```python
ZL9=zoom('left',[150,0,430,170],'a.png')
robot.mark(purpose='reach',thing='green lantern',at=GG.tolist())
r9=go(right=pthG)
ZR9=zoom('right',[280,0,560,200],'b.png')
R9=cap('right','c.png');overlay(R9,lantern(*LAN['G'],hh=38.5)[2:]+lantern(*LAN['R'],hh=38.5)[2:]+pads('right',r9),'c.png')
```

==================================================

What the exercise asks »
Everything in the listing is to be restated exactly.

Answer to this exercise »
```python
ZL9=zoom('left',[150,0,430,170],'a.png')
robot.mark(purpose='reach',thing='green lantern',at=GG.tolist())
r9=go(right=pthG)
ZR9=zoom('right',[280,0,560,200],'b.png')
R9=cap('right','c.png');overlay(R9,lantern(*LAN['G'],hh=38.5)[2:]+lantern(*LAN['R'],hh=38.5)[2:]+pads('right',r9),'c.png')
```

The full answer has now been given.